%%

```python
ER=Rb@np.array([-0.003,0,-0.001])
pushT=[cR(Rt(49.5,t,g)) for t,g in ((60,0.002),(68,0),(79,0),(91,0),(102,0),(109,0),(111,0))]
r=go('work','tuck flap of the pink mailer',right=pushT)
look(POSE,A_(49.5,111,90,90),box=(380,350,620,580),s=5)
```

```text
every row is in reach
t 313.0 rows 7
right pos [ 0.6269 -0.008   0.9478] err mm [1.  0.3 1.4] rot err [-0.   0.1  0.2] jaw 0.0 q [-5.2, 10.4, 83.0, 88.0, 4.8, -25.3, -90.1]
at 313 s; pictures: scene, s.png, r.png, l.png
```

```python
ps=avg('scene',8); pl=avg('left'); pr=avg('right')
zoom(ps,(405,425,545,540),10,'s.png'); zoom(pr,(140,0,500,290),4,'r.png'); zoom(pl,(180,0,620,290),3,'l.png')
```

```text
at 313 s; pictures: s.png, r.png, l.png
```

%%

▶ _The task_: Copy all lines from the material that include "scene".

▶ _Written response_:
at 313 s; pictures: scene, s.png, r.png, l.png
ps=avg('scene',8); pl=avg('left'); pr=avg('right')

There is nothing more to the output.